YSP/HDP, même combat !

« La Turquie ne peut pas être démocratisée sans résoudre la question kurde et la question kurde ne peut pas être résolue sans démocratiser la Turquie. » C’est avec cette formule choc que Tayip Temel, co-vice-président du Parti démocratique des Peuples (HDP) présente la politique du HDP, un HDP en pleine mutation qui maintient le cap qu’il s’est fixé malgré le revers subi lors des dernières élections. Tayip Temel, né à Hakkari, fut, avant d’être député de Van (2018-2023), journaliste, rédacteur en chef du journal de langue kurde Azadiya Welat et de la télévision Özgür Gün. Il connut aussi la prison durant quatre ans, après avoir été arrêté dans l’affaire du KCK, dont le procès eut lieu en 2012. Depuis sa prison de Diyarbakir, il entreprit, en tant que journaliste, une grève de la faim qui dura 68 jours. Il recommença en 2019 en tant que député : « mettre fin à l’autoritarisme et démocratiser la Turquie, » tel est l’objectif que poursuit Tayip Temel.

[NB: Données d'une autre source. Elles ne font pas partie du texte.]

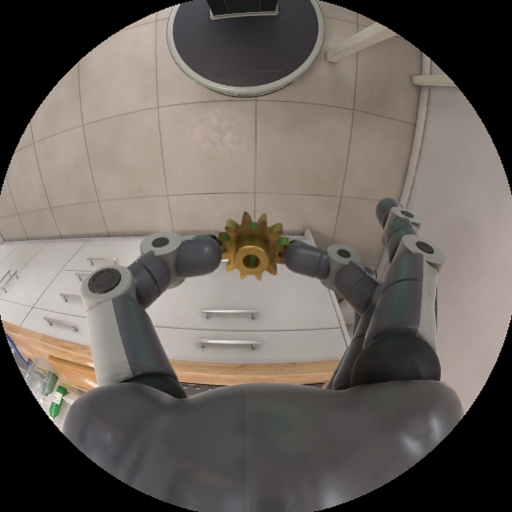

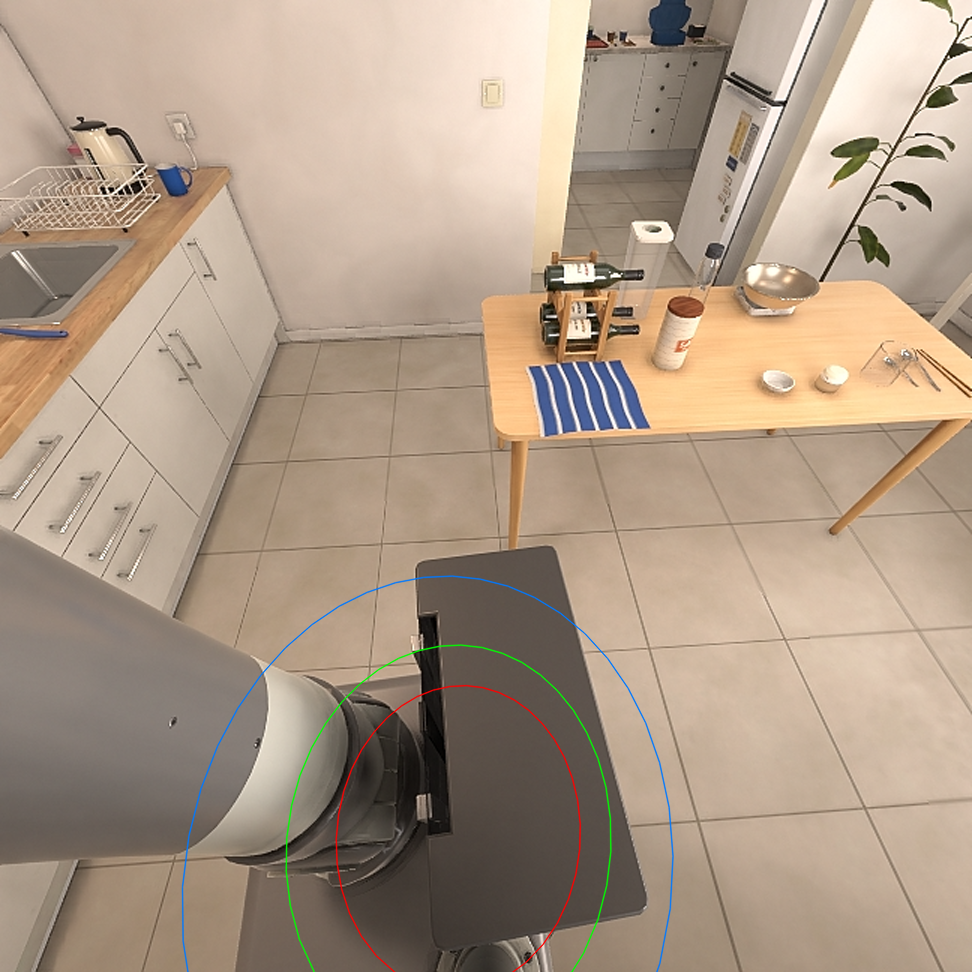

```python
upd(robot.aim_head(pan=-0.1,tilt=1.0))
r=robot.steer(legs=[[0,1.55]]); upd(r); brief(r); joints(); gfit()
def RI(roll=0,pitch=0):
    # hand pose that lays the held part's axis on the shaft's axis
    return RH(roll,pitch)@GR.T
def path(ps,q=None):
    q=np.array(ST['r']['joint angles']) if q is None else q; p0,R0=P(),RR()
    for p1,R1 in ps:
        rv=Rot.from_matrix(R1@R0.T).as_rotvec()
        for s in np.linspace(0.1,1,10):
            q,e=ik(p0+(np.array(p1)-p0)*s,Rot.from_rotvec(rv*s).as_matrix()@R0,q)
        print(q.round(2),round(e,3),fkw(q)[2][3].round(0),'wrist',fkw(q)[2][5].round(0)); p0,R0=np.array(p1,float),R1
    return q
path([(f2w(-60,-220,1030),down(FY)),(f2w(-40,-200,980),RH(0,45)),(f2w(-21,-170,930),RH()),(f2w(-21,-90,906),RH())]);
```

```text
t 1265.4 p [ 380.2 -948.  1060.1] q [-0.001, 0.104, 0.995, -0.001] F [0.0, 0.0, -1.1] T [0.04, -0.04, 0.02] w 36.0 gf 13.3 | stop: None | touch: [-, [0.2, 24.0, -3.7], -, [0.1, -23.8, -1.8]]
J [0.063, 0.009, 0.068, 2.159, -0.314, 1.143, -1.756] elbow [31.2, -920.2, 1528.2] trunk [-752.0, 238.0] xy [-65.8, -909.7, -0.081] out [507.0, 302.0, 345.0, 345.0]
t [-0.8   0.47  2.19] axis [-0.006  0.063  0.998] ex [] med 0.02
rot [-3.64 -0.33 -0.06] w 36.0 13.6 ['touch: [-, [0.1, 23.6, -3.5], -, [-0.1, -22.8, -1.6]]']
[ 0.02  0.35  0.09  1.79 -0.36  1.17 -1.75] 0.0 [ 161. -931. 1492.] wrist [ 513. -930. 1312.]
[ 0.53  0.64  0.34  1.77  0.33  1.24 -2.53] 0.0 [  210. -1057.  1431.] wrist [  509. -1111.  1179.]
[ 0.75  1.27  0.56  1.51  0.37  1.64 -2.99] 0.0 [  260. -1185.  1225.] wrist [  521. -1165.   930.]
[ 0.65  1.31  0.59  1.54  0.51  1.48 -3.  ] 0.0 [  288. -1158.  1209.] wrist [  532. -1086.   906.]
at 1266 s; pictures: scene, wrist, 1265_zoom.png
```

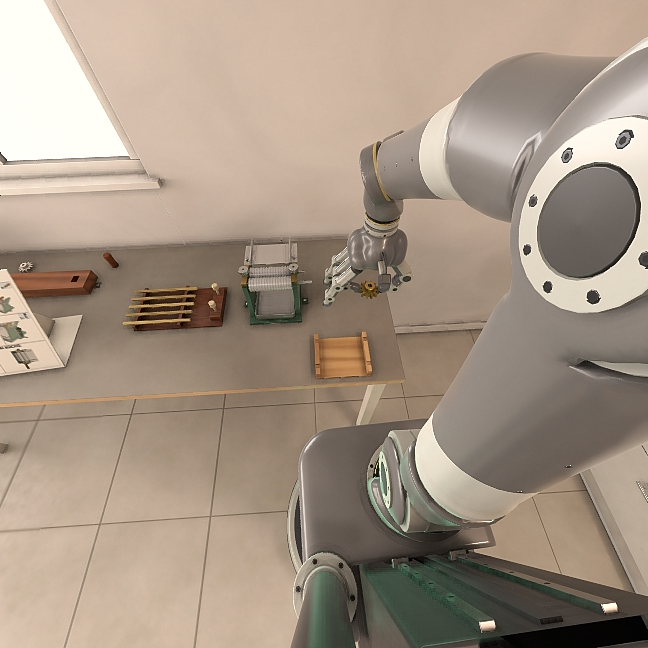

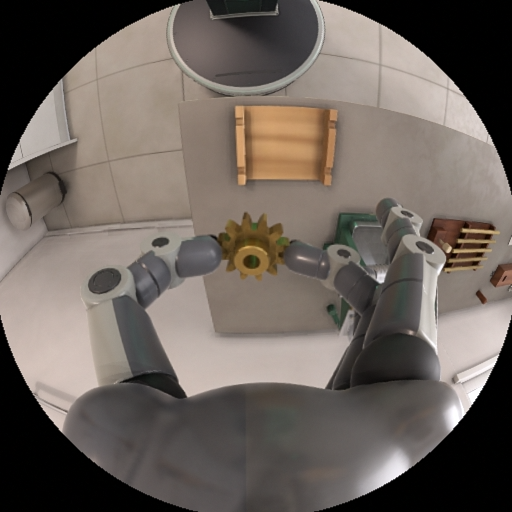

Le HDP, Parti démocratique des Peuples

Rappelons que le HDP, Parti démocratique des Peuples (le pluriel est important) est né en Turquie, le 27 octobre 2013, avec comme objectif de rapprocher les forces pro-kurdes et celles de la gauche turque. Lors de son congrès fondateur, où l’esprit des protestations de Gezi était présent, coprésidé par Ertuğru Kürkçü, député de Mersin, un des rescapés des luttes révolutionnaires des années 70, et par Sebahat Tuncel, députée d’Istanbul, « kurde, alévie, féministe, socialiste » engagée politiquement depuis 1998, (venue à Rennes en 2009), les congressistes avaient défini les principaux thèmes du programme : gouvernance territoriale, autonomie démocratique, éducation dans la langue maternelle, liberté de croyance, droits pour les alévis, liberté pour les prisonniers politiques, non à l’exploitation capitaliste, oui à l’écologie, non aux interventions impérialistes en Syrie, encouragement aux Kurdes de Syrie, non aux mesures discriminatoires contre les homosexuels. Il recevait un message d’Abdullah Öcalan, saluant cet événement comme étant dans la droite ligne de la lutte révolutionnaire du PKK qui a puisé son inspiration dans des mouvements de la gauche turque. Le HDP prenait la suite du BDP, (Parti de la paix et de la démocratie) l’un de ses partis fondateurs, qui devenait le « Parti démocratique des régions ». Le BDP avait été créé en 2009, à la suite de la dissolution par la Cour Constitutionnelle de Turquie, en date du 11 décembre 2009, du Congrès pour une Société démocratique (DTK), puni pour avoir remporté un grand succès aux élections locales du 29 mars 2009. Malgré la répression qui ne date pas d’hier, le parti kurde, sans cesse en mouvement, sans cesse interdit, sans cesse renaissant, continue la lutte au sein d’une nouvelle formation dont il assure le leadership, le Parti de la gauche verte : YSP (Yeşil Sol Parti).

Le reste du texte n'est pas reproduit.